People can “educate themselves on these problems,” she said. “Biggest step is being more knowledgeable on these things. Talking, donating, going to meetings or non-violent direct action workshops. Dartmouth does a lot of those. [Go to] deciphering media workshops — you can get the truth from things. You can become a pretty involved activist or a pretty involved ally.”
At Dartmouth, Terkildsen hopes to spread the word about Standing Rock.
“A lot of the first reactions when I came here was people were like, ‘Oh my God, you’re native. I didn’t realize you guys were still alive,’” she said. “Yeah, we’re still alive. We have a lot of problems.”
Other than educating oneself on these issues, Joshevama believes that there are also more direct actions people should take.
“I think it’s time for people to mobilize,” she said. “We need those people to stand in front of us when we get beat by cops. We need people to go out there and be pepper sprayed and get shot at because we need more people on the front line, and the front lines are everywhere.”
She also listed a number of other ways people could indirectly help, such as paying for protest gear — bulletproof vests to combat rubber bullets and milk of magnesia to alleviate the effects of pepper spray — since the gear is often expensive. Joshevama thinks people can also write letters to their politicians, run for political office and, importantly, take care of themselves. She noted that one can easily burn out from protesting.
“[Find] a way to help the cause in a way that’s comfortable for you,” she said. “[Find] what suits you. And it can be whatever cause you want. It can be something really simple.”
Both Terkildsen and Joshevama believe that a revolution is about to come.
“A lot of indigenous people prophesize about the seventh generation, which is now,” Terkildsen said. “[The seventh generation is] where we’re given a decision, and depending on this decision that we make, this can either lead to the continuation of life on earth, or it will lead to the demise of life on earth. [Standing Rock] is part of the revolution ... Right now, the right decisions are not being made.”

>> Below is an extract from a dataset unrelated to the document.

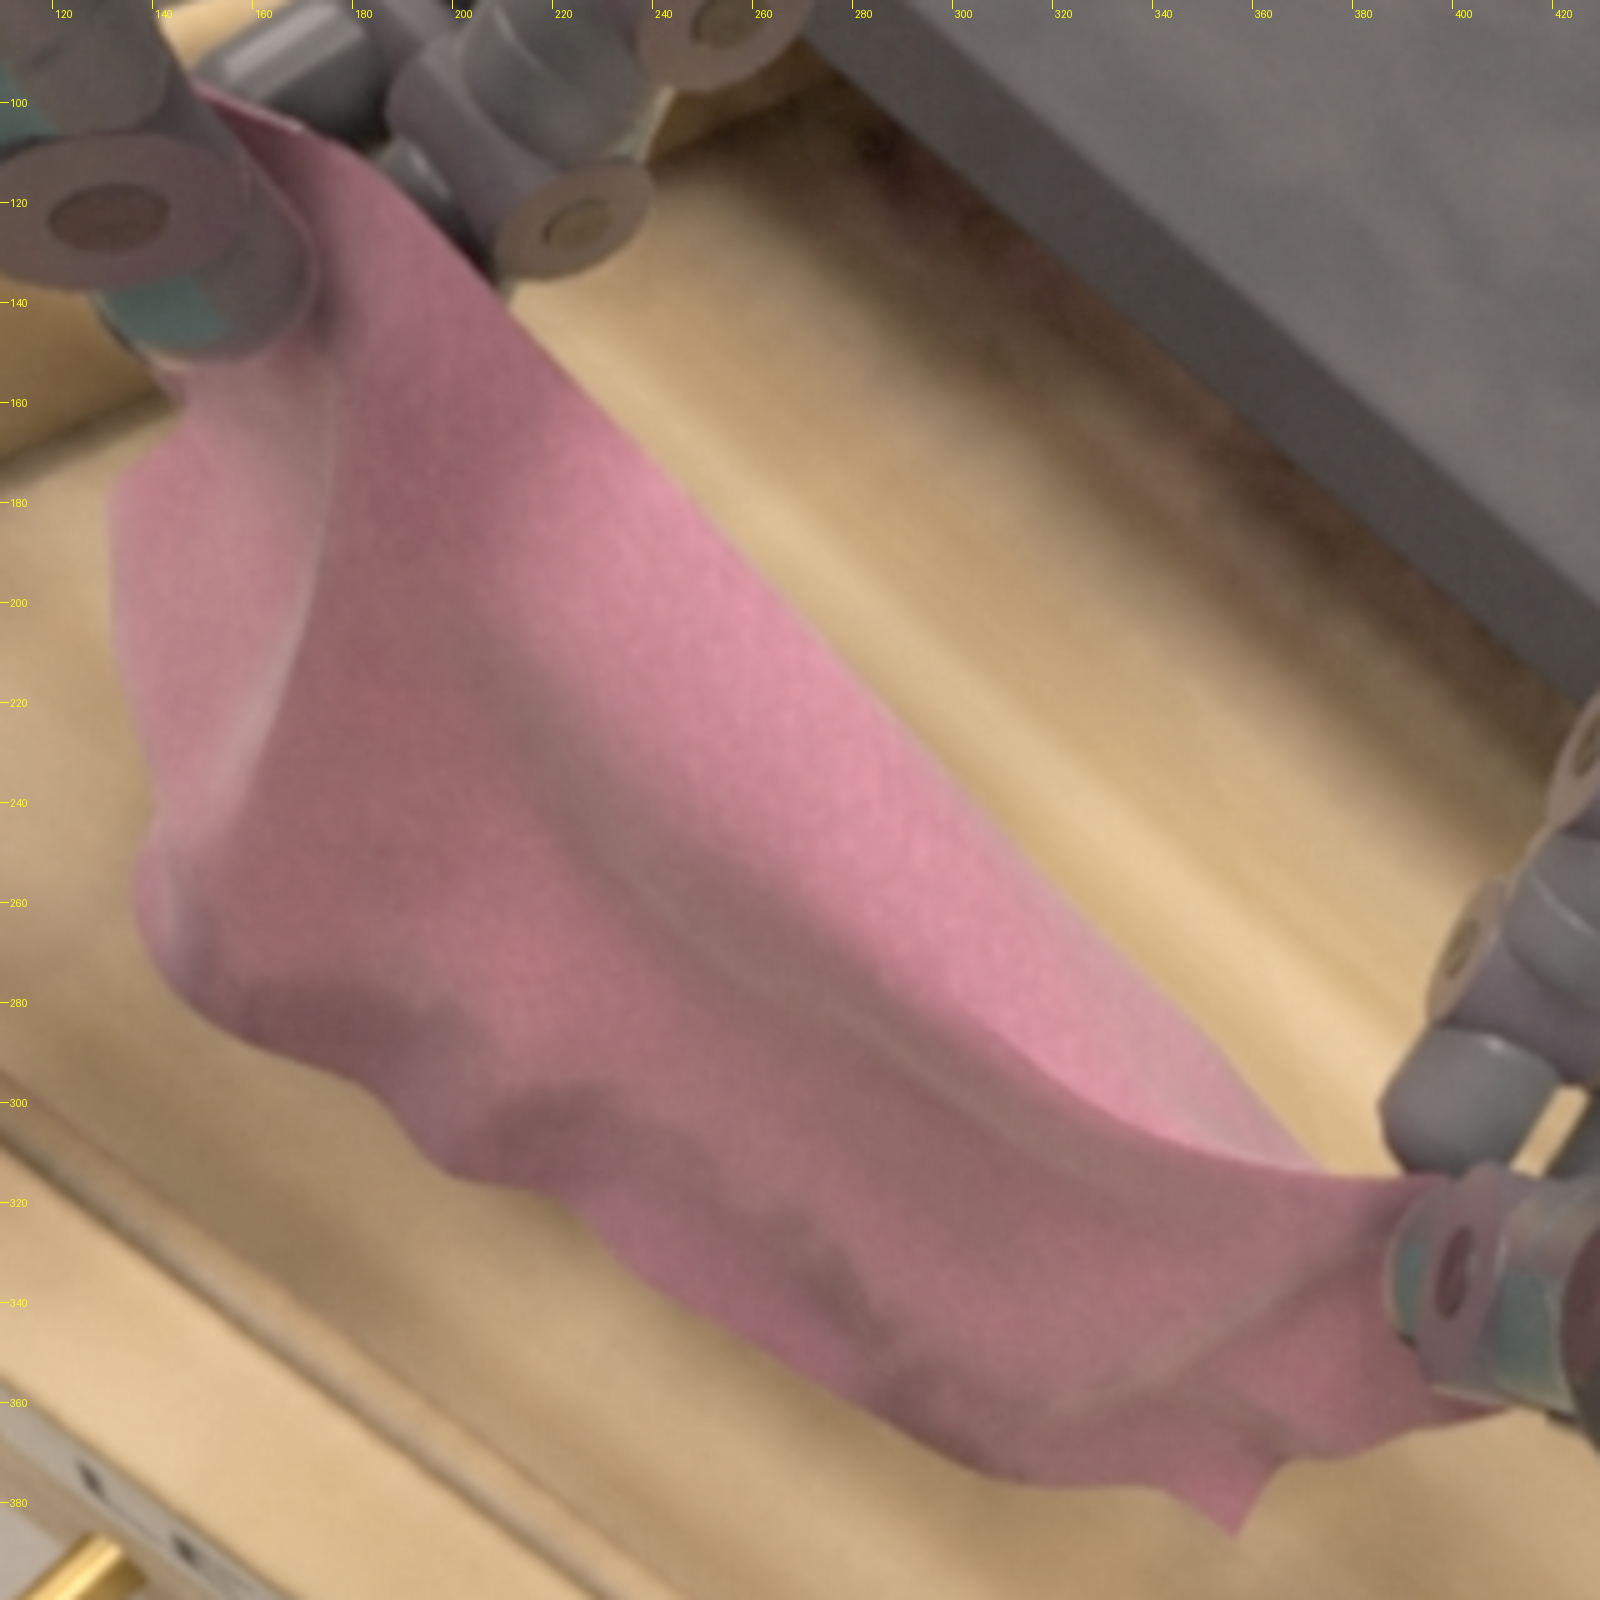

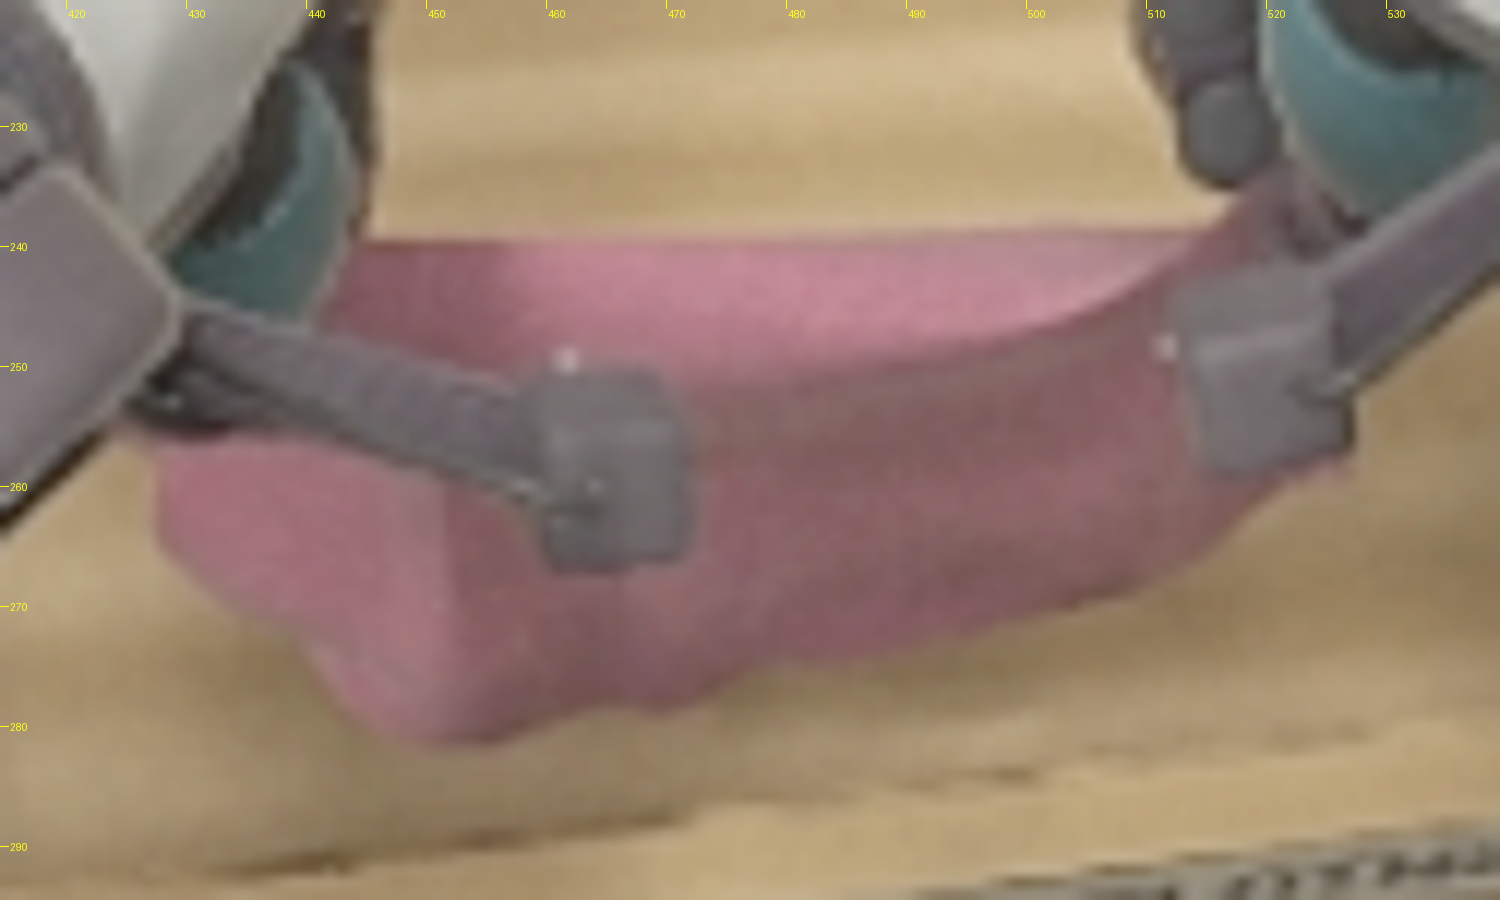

Joshevama, looking back on her time protesting, remembers: “The motto of the camp was peaceful and prayerful protest ... When you go to the front lines, it’s pounded into you: ‘You stay peaceful, you stay prayerful, but you’re still there to protest.’”
One powerful incident forever burned into her mind was when the police came to arrest a girl who was singing a prayer song.
“They tackled her into the ice, slammed her head in, buried it in the snow, and she kept singing,” she said. “She didn’t stop. “One of the things that kept me sane, once I was arrested, was [thinking], ‘It’s not their fault, they’ve been raised that way. They view violence as a way to answer to protect their resources.’”
Joshevama believes that Standing Rock is only the beginning of the revolution.
“We showed the world that we can be peaceful in the face of violence,” she said. “We have shown the world that we have tried to protest peacefully, and it was answered with violence. Now, it’s shown that there has to be more. You know that everyone who was there is now going to go out into the world and teach everybody what they learned.”